Sharee jumped. She hastily wiped the tears off her face and pushed the chair back, the little wheels rolling her away from the screen she was not supposed to be looking at. On the page, the word “END” still taunted her with its final, Arial Bold characters.
She looked up and was not surprised to find the shadow of an amused grin on Tristan’s handsome features. She was not supposed to look at his work until he asked her to, but they both knew she could never resist the temptation to peek. He hardly pretended to be annoyed by it anymore. Besides, he knew she didn’t do it out of an impulse to pry; it was just that she couldn’t help herself. Sharee lived for good stories, and Tristan’s words were just too beautiful to pass up.
They were not the only beautiful thing about him, either. By then, the two of them had reached a high enough level of intimacy that he didn’t even bother to cover up when he got out of the shower in the morning—and Sharee would never dream of asking him. Presently, he stood across the desk in the studio with nothing but a towel wrapped around his waist. Sharee knew that if she looked, she would see the lines of his hipbones disappear past the fluffy white waistband of the towel. She knew that if she let her gaze run along the impressive length of his figure, she would be treated to lean, strong muscles and smooth skin.
But Sharee didn’t look and didn’t let her gaze run, because Tristan was not her boyfriend. Tristan happened to be her boss, and despite the intimacy that inevitably came with assisting a genius author practically 24/7, Sharee still prided herself in her professionalism. She only allowed herself to fantasize about him within the privacy of her own apartment.
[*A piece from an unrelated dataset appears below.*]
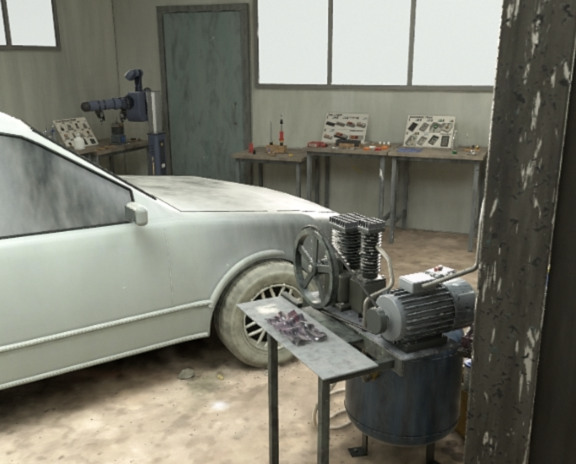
So, even then, she forced herself to ignore his nakedness and just meet his eyes—d
ark blue like a stormy sea, and sharp as a razor blade. Sharee swallowed past her suddenly dry mouth. Sometimes professionalism was really hard to keep a hold on.
Focus, goddamnit, she reprimanded herself sternly.
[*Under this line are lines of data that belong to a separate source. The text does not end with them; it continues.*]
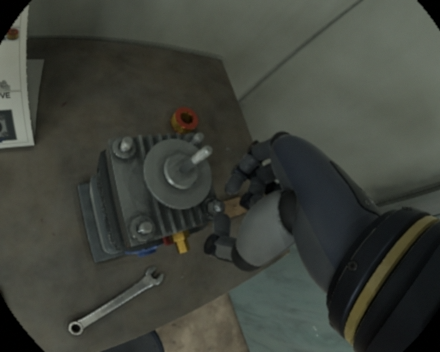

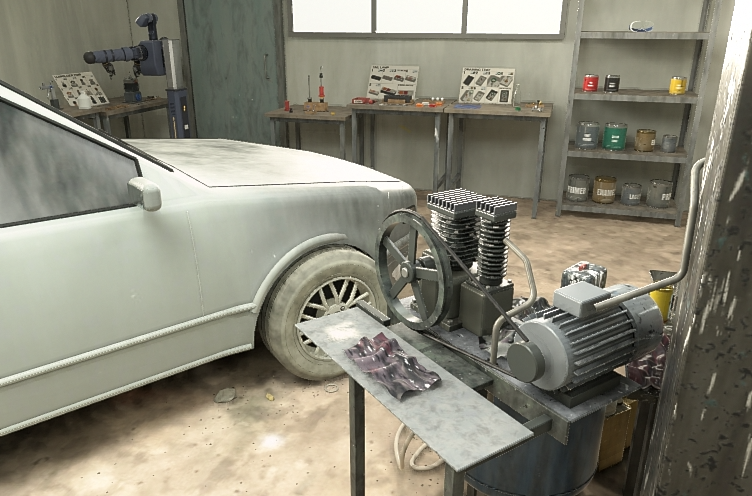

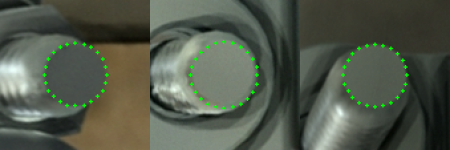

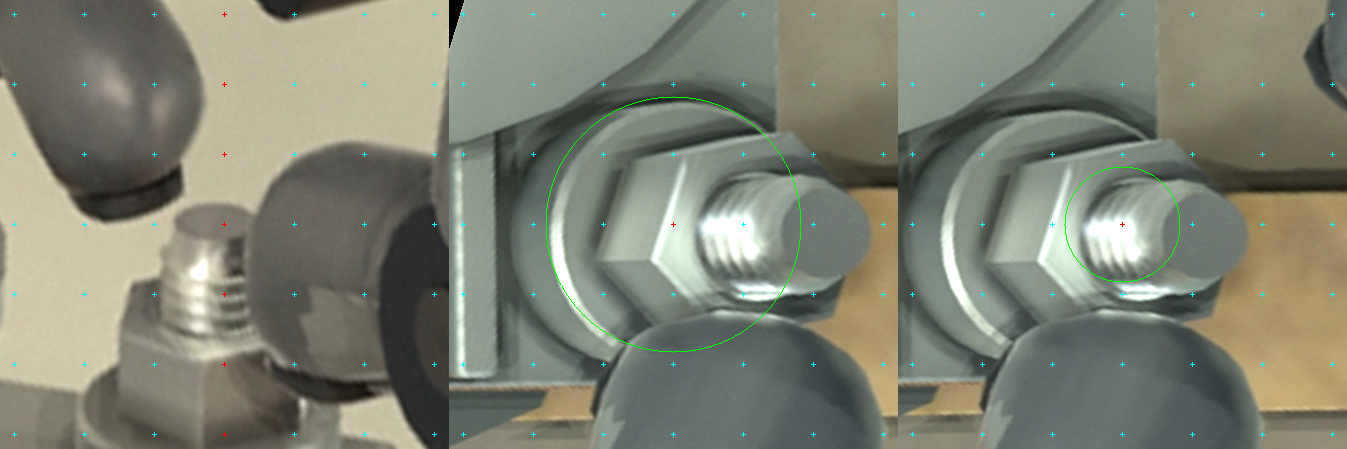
“Sorry,” she offered, although they both knew she really wasn’t sorry at all. “You said you might finish it during the night, I had to check.”
Tristan grinned openly this time. “Sure you did, darlin’.”
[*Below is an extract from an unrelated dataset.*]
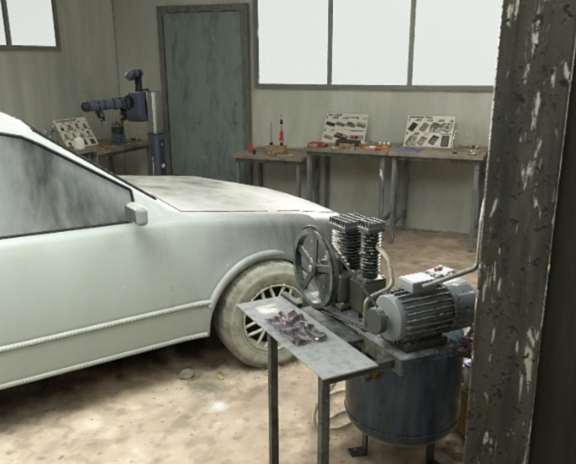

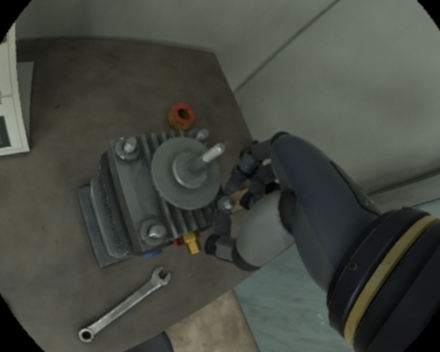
Sharee shivered. He had begun calling her “darling” the very first day she had started to work for him, over two years back, and he had not stopped since. The word rolled off his tongue like sin.
“What did you think?” he asked as he took a seat on the bright red armchair.
Sharee really wished he would go put on some clothes; it was hard to keep track of a conversation with him lounging about half naked.
“I thought it was very dark,” she said honestly. “Maybe a little too much.”
Tristan arched a dark eyebrow. “Too dark?”
Sharee hesitated. Tristan was generally good with constructive criticism, but even after two years, she was still mindful of not crossing the line.
“Go on, darlin’,” he said. “You know I can take it.”
She knew. She took a deep breath and resolved to get all of her thoughts out. “Tristan, this is the third main character you kill off in a year. Don’t you think it might be a little too much?”
Tristan Jacobsen was a prolific writer. His latest series centering on werewolves was going at a particularly steady pace. Like anything else that came out of his pen, it was selling by the thousands. No one could write horror like Tristan. He was generally viewed as Stephen King’s heir…even by Stephen King himself. There was something gripping and real about the way Tristan wrote about the things that go bump in the night, something ancestral that spoke to the reader.